Band: Mack Maloney
Band Website: www.mackmaloney.com
Label: VoicePrint Records
Label Website:
Release Date: 2010
How
many times have you ever found yourself reading a book and in the process heard the soundtrack or at least some incidental music being
played in the theatre of your mind? I know I have. So it’s perhaps not unexpected or unusual that authors would look to that idea
as another creative outlook. Such is the case with award winning action writer Mack Maloney and his first music CD entitled Sky Club.

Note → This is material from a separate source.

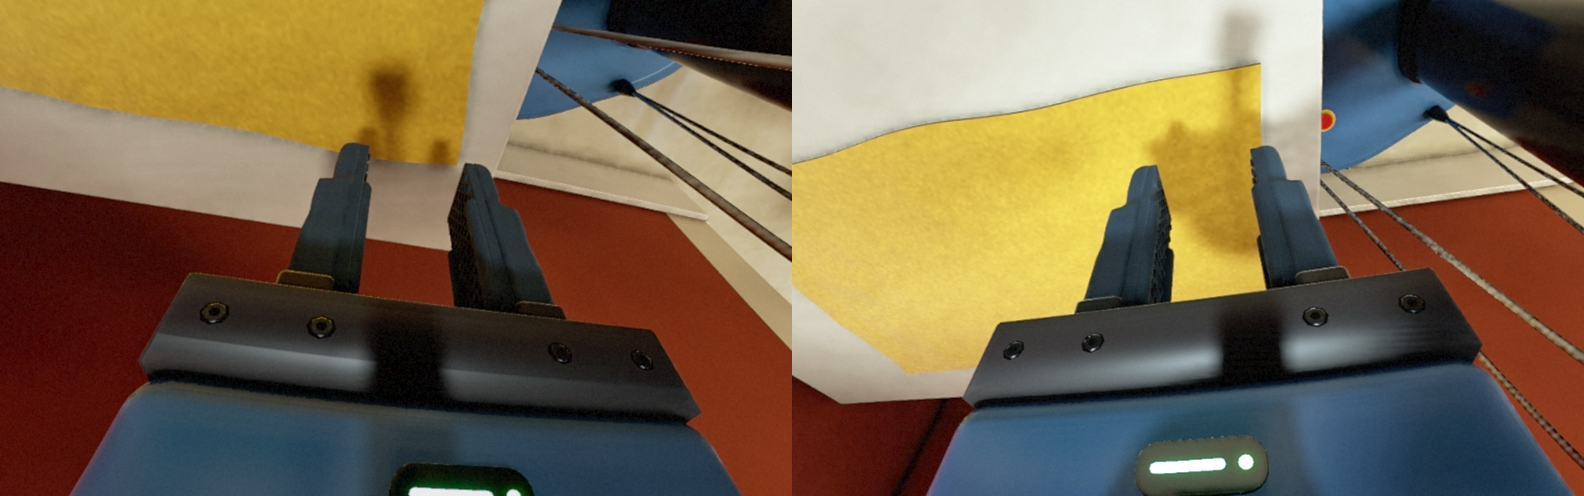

The sci-fi concept was begging for a soundtrack and so Maloney (keyboards) enlisted the help of Rich Kennedy (guitars, effects) and
Mark Poulin (guitars, bass, percussion, vocals) to bring the project to fruition. Before getting into the details of the story, this
“concept” CD is made up of twelve tracks, ten of which are pertinent cover tracks along with two originals. The covers come from artists
such as The Who, Jars of Clay, Mike and the Mechanics and many others. And they all service a purpose.

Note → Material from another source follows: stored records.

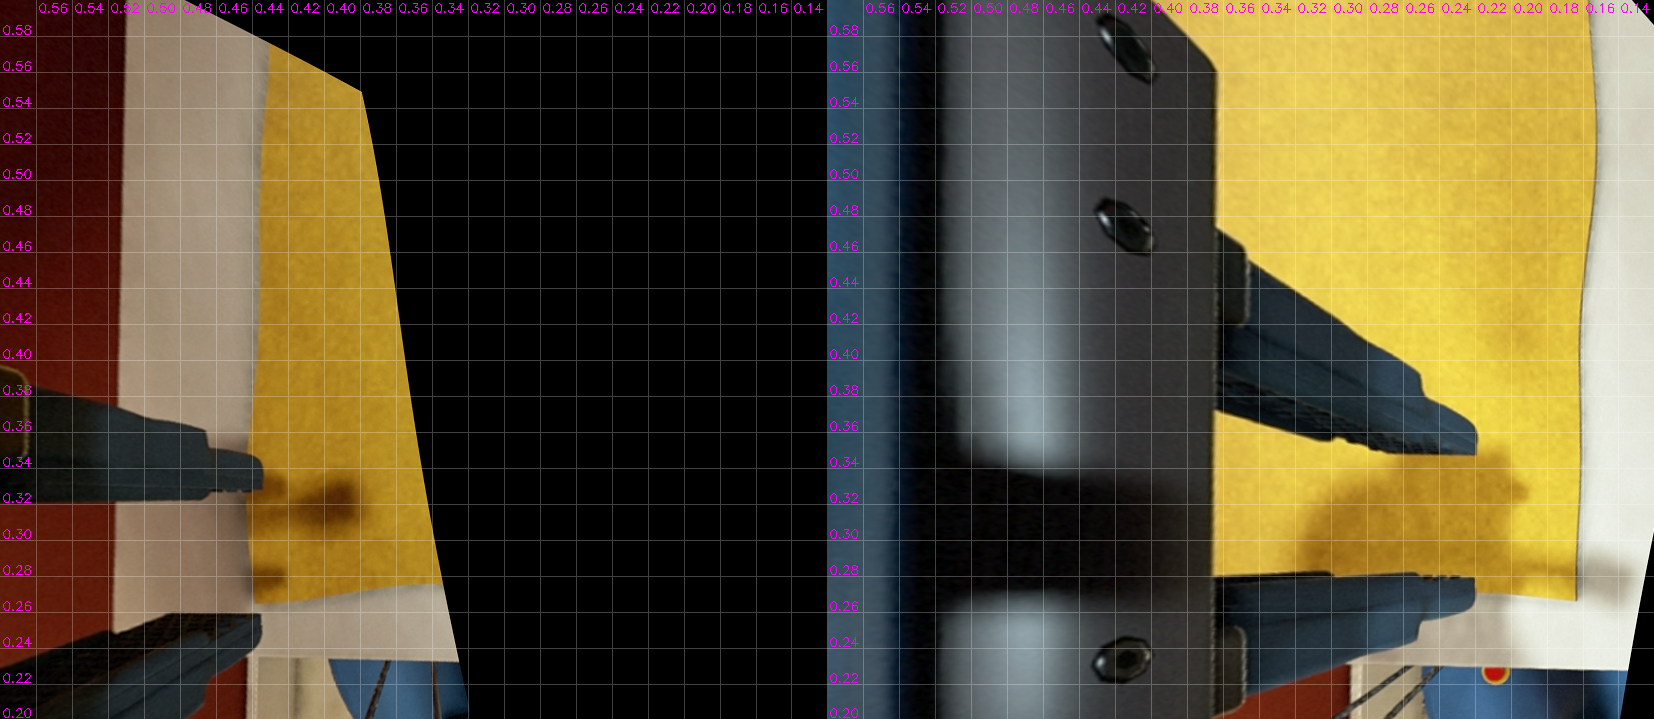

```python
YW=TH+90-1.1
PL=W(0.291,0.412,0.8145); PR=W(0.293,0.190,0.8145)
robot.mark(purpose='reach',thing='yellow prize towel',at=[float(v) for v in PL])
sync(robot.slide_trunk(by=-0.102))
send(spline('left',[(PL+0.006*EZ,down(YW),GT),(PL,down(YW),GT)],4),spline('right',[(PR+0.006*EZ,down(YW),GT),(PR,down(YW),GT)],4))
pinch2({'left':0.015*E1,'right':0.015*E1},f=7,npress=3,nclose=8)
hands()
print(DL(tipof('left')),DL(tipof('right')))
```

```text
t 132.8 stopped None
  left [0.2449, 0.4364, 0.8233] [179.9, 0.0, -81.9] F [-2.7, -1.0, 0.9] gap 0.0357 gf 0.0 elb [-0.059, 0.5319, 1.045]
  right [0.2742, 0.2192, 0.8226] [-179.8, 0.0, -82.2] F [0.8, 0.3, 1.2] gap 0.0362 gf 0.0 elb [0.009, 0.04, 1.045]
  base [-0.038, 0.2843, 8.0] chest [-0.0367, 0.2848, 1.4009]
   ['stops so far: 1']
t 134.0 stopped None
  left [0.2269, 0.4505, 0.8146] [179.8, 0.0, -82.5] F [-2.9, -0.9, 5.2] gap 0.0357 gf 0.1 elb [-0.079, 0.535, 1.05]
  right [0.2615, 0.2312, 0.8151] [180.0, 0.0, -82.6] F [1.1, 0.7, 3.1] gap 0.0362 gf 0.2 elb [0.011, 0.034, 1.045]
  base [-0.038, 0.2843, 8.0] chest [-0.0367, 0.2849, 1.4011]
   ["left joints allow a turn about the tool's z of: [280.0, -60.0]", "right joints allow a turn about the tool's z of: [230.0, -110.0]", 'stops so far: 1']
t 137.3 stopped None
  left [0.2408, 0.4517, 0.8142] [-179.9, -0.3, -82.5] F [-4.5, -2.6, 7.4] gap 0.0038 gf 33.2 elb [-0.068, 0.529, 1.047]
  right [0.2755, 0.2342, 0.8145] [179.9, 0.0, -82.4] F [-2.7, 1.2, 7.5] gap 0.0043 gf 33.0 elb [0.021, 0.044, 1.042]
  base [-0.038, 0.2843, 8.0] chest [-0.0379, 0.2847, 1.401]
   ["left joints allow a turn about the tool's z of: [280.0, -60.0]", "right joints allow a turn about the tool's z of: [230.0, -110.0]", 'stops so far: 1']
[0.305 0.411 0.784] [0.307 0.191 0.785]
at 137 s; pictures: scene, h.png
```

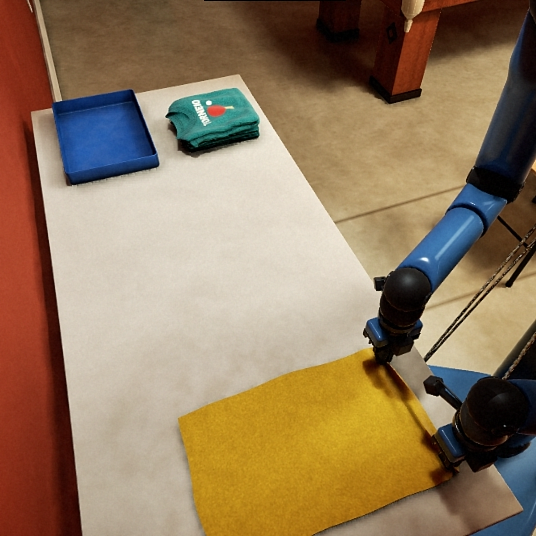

Sky Club is a sci-fi story
set in the future where an astronaut crash lands on a planet and slowly lives out his final days with nothing other than his iPod
and the music stored on it to keep him company. Years after his death an alien race with no appreciation for music finds his body
and the iPod. They’re able to restore the device and hear music for the first time. The 12 songs contained on Sky Club become the
history of the astronaut for these aliens and in a way he is immortalized by them. The songs includes tracks such as “Don’t Let Go
the Coat”, “Flood”, “Worlds Apart”, “Silent Running” and so forth. Each track is given an appropriately spacey intro and extro which
has a way of putting the song into the context of the story. As far as the covering of the songs, it’s done with a high degree of
accuracy sticking pretty close to the originals in terms of structure, although I must admit to being fooled a few times by the creative
arrangements.
This is an interesting project. The idea that Mack Maloney can
use another medium, that of music to help tell his story is clever. And while the musical approach is quite different it’s an idea
that he shares with Kevin J. Anderson of Roswell Six fame. My guess is that Sky Club will have pretty broad appeal. While the songs
themselves will appeal to fans of the artists whose music is included, prog fans will be intrigued with the overall concept and still
others who are fans of the sci-fi genre may want to give this a listen. There is an old radio maxim that says “the music grabs them
but the information holds them.” And that certainly seems to be the case with this creative project.